演説のなかで、尹大統領は、政府の公式な統一の在り方である「民族共同体統一案」が発表されてから30年を迎えたことを踏まえ、統一をめぐる新たな構想を発表しました。
構想では、「統一大韓民国」を目指す考えを強調し、そのためには、まず、北韓の住民が自ら自由意志にもとづく統一を望むよう、外部の情報との接触を進めるとしています。
また、北韓の人権状況に関する国際会議を開いて、国際社会の関心を高めるとともに、「北韓自由人権ファンド」をつくり、北韓の人権状況の改善に取り組む民間の活動を、積極的に支援するとしています。

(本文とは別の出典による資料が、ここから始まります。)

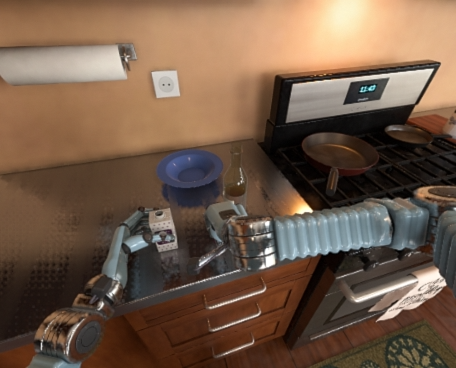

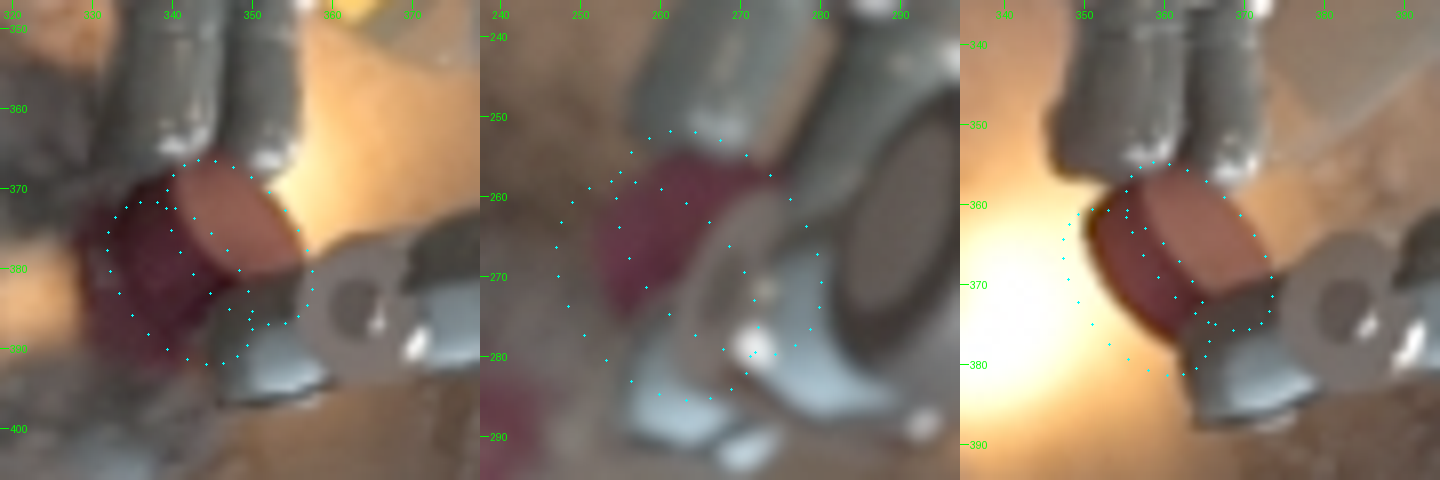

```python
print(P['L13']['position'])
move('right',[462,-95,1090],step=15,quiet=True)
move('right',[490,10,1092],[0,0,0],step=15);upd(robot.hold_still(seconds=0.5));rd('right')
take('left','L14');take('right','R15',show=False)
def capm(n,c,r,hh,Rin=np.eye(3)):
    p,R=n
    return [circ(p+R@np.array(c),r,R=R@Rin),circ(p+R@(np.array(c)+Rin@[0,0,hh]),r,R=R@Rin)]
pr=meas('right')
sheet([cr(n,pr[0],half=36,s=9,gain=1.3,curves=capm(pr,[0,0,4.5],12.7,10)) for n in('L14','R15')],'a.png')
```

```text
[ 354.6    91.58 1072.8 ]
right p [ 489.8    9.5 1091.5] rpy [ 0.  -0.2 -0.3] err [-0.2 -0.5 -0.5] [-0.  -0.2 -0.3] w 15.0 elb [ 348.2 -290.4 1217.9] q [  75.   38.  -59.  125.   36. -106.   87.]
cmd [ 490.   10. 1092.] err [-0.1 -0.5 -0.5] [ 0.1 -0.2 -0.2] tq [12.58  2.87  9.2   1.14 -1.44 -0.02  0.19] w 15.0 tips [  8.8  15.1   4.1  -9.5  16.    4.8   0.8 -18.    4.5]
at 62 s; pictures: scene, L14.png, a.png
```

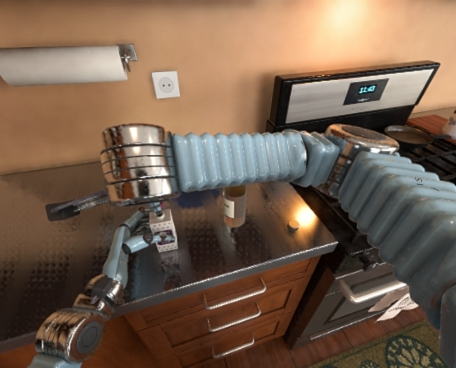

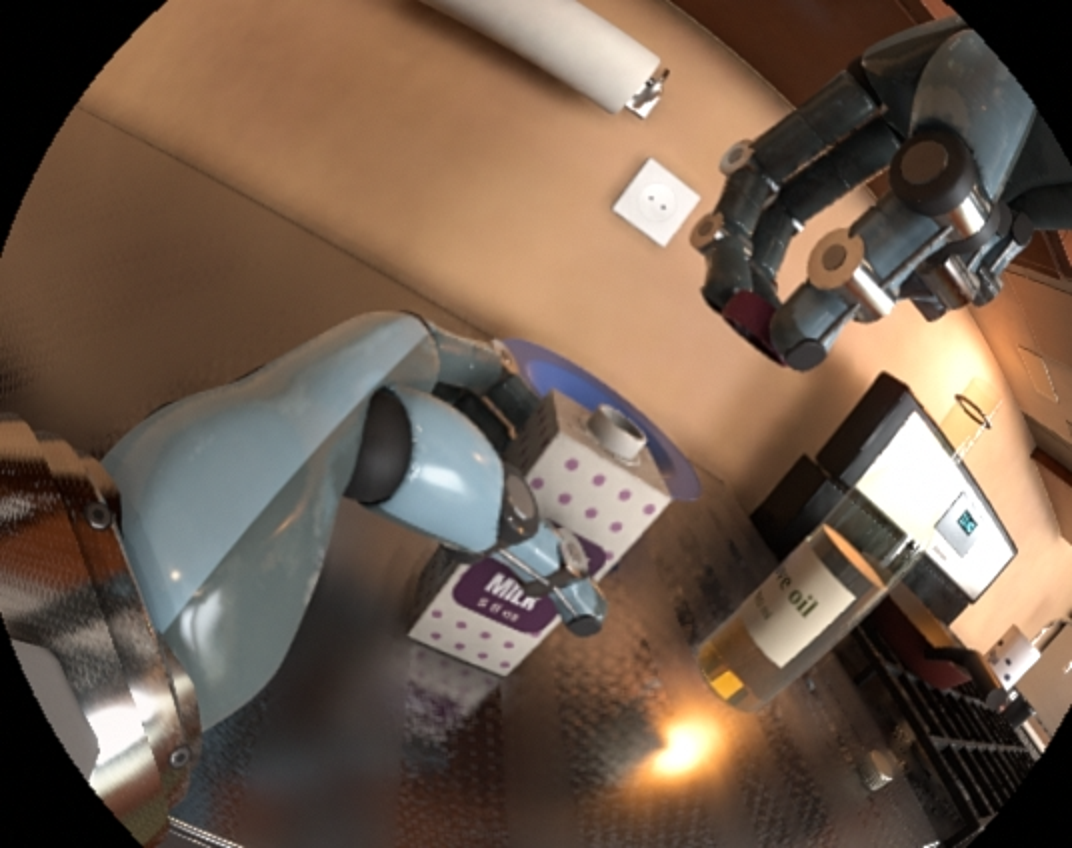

さらに、7月下旬に北韓で発生した豪雨被害をめぐり、政府が今月1日に緊急援助物資を提供する用意があると発表したことに言及し、「北韓住民の苦しみから目を背けないという意志を示したものだ。北韓は拒否したが、政府は人道支援をあきらめない」と述べ、北韓に対して人道支援を行う考えを強調しました。
尹大統領はこのほか、北韓に対して南北当局の実務者が参加する「対話協議体」の設置を提案し、「緊張緩和を含む経済協力、人的往来、文化交流、災害と気候変動への対応までいかなる問題も扱える」と述べ、北韓当局の前向きな対応を呼びかけました。
去年の光復節の演説では、金正恩(キム・ジョンウン)政権を批判する一方で、韓日や韓日米の連携を強調するメッセージが目立っていましたが、ことしは、新たな統一構想が中心で、日本政府や金正恩政権に関する直接的な言及はありませんでした。